Vijfde toespraak tot mijn studenten, voorjaar 1976.

Vandaag moet ik Uw aandacht vragen voor de z.g. "Buxton index", ingevoerd door collega John Buxton te Warwick University. Toen hij als employee van een raadgevend bureau te maken had met een enorme scala van personen en organisaties, realiseerde hij zich, wat het meest significante criterium was, volgens hetwelk hij deze personen en organisaties op een lineaire schaal zou kunnen uitzetten. Het is de lengte van de periode in de toekamst, waarover iets of iemand plannen maakt; gemeten in jaren heet deze maat sindsdien de Buxton index.

Die verschillen zijn inderdaad enorm. De ware Christen heeft voor zijn morele leven een oneindig grote Buxton index, het klassieke huwelijk wordt met een Buxton index van ongeveer vijftig gesloten, wetenschappelijk onderzoek wordt met een Buxton index van ongeveer tien bedreven —niet omdat de onderzoeker niet verder in de toekomst zou willen kijken, maar omdat het verre toekomstbeeld te vaag wordt— scholieren hebben vaak een Buxton index, die niet veel groter is dan het aantal jaren, dat hen van het eindexamen scheidt, en het kleine kruideniertje op de hoek heeft een Buxton index van driekwart.

Het is evenwel niet de breedte van het spectrum, dat de Buxton index zo significant maakt. Hij is significant om een heel andere reden. Samenwerking tussen personen en instituten met een drastisch verschillende Buxton index is nl. niet alleen ineffectief, maar loopt op ruzie uit, omdat de partners elkaar morele verwijten gaan maken. Degene met de langste Buxton index verwijt de andere kortzichtigheid, degene met de kortste Buxton index verwijt de ander alle mogelijke vormen van plichtsverzuim, omdat hij zich voor de urgente noden van vandaag niet interesseert. Het belang van de Buxton index is, dat het deze verschillen van instelling uit het vlak van de morele veroordelingen trekt en daardoor bespreekbaar maakt. Het is een techniek volgens welke een niet functionerende samenwerking zonder verwijten en zonder poging een irreele schuldvraag te beantwoorden, kan worden beeindigd.

Vele mensen taxeren Buxton indices te groot, en voor hen is het een verrassing te horen, dat het merendeel van de grote industrieen, wereldconcerns incluis, een Buxton index hanteert van zo om en nabij de zes, waarbij alleen de olieconcerns duidelijk hoger komen.

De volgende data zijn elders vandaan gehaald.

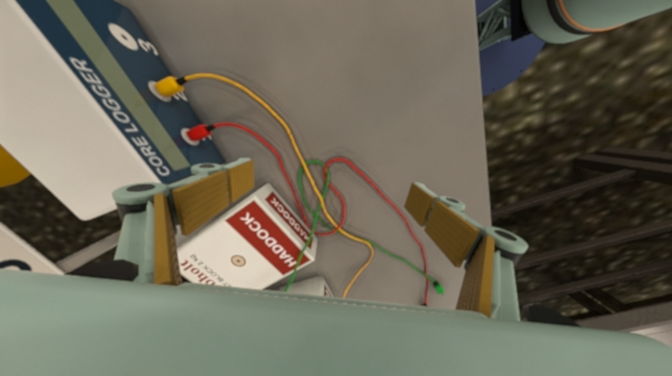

Het is ook boeiend, om de Buxton indices van regeringen te observeren. In de Verenigde Staten van Amerika is het bijvoorbeeld heel duidelijk hoe een naderende presidentsverkiezing ten aanzien van allerlei beleid de Buxton index doet inkrimpen. Dez contractie heeft een zo bekende oorzaak, dat iedereen zich van de contractie bewust is, waardoor de nadelige gevolgen beperkt blijven. Minder bekend, en daardoor gevaarlijker, is het feit dat in z.g. "moeilijke tijden" regeringen de neiging vertonen met een kleinere Buxton index te gaan werken. De reden is duidelijk: regeren is en blijft vooruit zien. Maar in moeilijke tijden heeft men behoefte aan een scherper beeld van de toekomstmogelijkheden; zonder wezenlijke versterking van de prognostische middelen komt men aan de behoefte van een scherper beeld tegemoet, door minder ver vooruit te zien.

Hoger onderwijs is vanouds een gebied geweest, dat een exceptioneel hoge Buxton index vereist: het duurt ten minste vijf jaar voordat men een nieuwe opleiding op poten heeft staan en het duurt dan nog sens vijf jaar voordat een dergelijke nieuwe opleiding de eerste afgestudeerden opbrengt. Het is dan ook niet verwonderlijk, dat bij dit kabinet met een duidelijk contraherende Buxton index het hoger onderwijs het kind van de rekening wordt.

Overigens ben ik van oordeel, dat er op Hilversum 4 minder moet worden gezeverd.